The Mistake Of Putting Inputs In Policies

A common idea is:
Why not define customer inputs directly inside the policy?
At first, this seems reasonable. A policy requires beneficiary verification. Why not specify exactly which customer information is required? The problem is that verification is organization-specific. Consider the verified signal:
beneficiary_verified
Different organizations may establish this fact differently. Bank A may require:
  • beneficiary account
Bank B may require:
  • beneficiary account
  • beneficiary name
Bank C may require:
  • beneficiary account
  • beneficiary name
  • OTP confirmation
All three ultimately produce the same verified fact:
beneficiary_verified = true
The policy should not care how the fact was established. The policy should care only that the fact exists. This leads to a critical principle:
Policies should define evidence, not inputs.

Policies Define Evidence

A policy should answer one question:
What verified facts must exist before this action can be evaluated?
For example:
  • identity_verified
  • beneficiary_verified
  • available_balance
  • fraud_score
  • transfer_amount
These are evidence requirements. Not user interface requirements. Not workflow requirements. Not implementation requirements. The policy does not dictate how those facts are obtained. The policy dictates that those facts must exist. This distinction makes policies portable across organizations, systems, and customer experiences.

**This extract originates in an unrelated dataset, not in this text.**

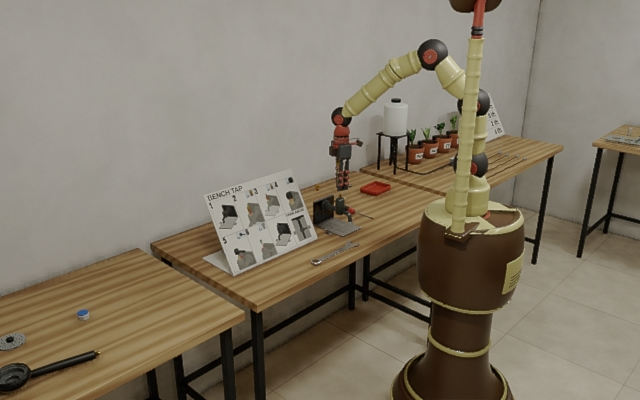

The Task → Policy → Schema Model

Organizations do not think in policies. Customers certainly do not think in policies. They think in tasks. Examples include:
  • Transfer Money
  • Add Beneficiary
  • Issue Refund
  • Approve Vendor Payment
A customer chooses a task. The organization maps that task to a policy. The policy defines a schema. The schema defines required verified signals. The resulting architecture becomes:
Customer Chooses Task

Task

Task → Policy Mapping

Policy

Policy Schema

Required Verified Signals

Signal Verification

Verified Signals

Policy Evaluation

Decision

Execution
This structure creates deterministic enforcement. Once the task is known, the policy is known. Once the policy is known, the schema is known. Once the schema is known, the required evidence is known.

The Trust Boundary

This architecture creates a clear separation of responsibilities. Customer Provides information. AI Collects information and assists interaction. Operational Systems Verify information and establish facts. Parmana Evaluates verified facts against policy. Execution Systems Execute approved actions. This separation is important because it prevents policy enforcement from depending on AI reasoning. AI can help gather information. AI can assist workflows. AI can improve user experiences. But AI does not determine truth. Verification determines truth. And policy enforcement operates on verified truth.

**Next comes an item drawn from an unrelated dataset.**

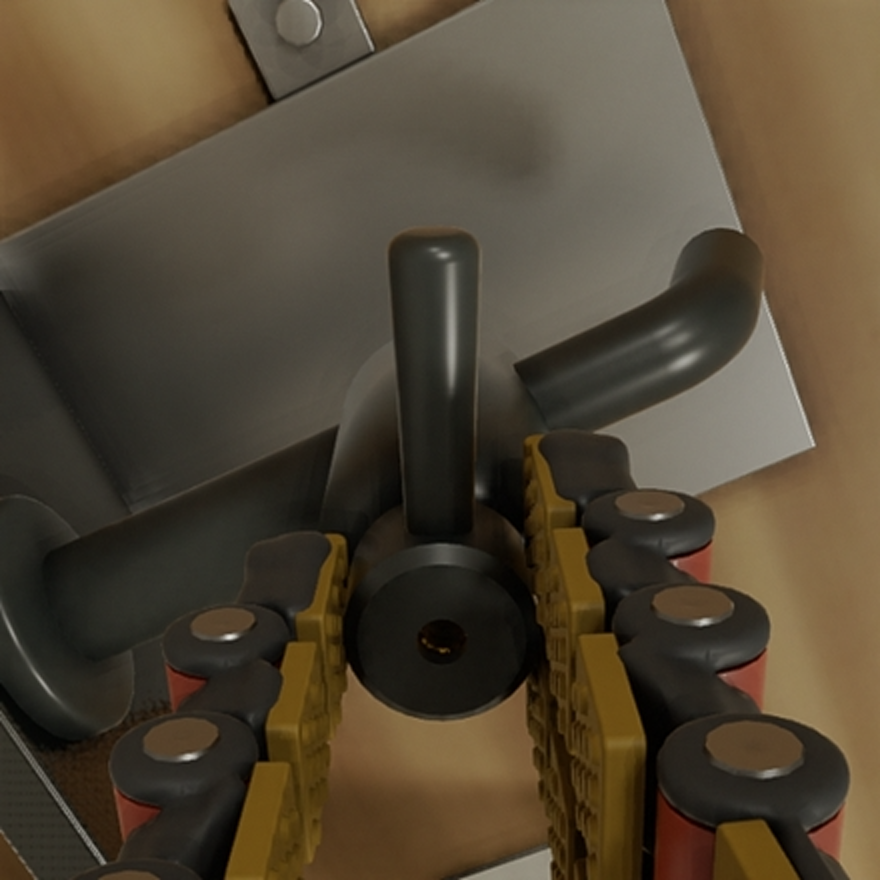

Evidence Is The Stable Interface

Customer experiences change. AI systems change. Verification systems change. Organizations change workflows. Policies should not. A policy should define the evidence required for evaluation. How that evidence is collected is an implementation detail. How that evidence is verified is an operational concern. Policy enforcement begins only when verified facts exist. This separation allows policies to remain stable while systems evolve around them.

Why This Matters

The future will contain increasingly autonomous systems. The challenge is not merely collecting information. The challenge is establishing evidence. Inputs are claims. Verified signals are facts. Policies define the facts required for evaluation. Verification establishes those facts. Policy enforcement determines whether execution is allowed. As autonomous systems become more capable, organizations will need a reliable mechanism to ensure actions remain subject to human-defined rules. That mechanism cannot depend on user interfaces. It cannot depend on workflows. It cannot depend on AI reasoning. It must depend on evidence. Because autonomous systems should be governed by facts, not forms. And policies should define evidence, not inputs.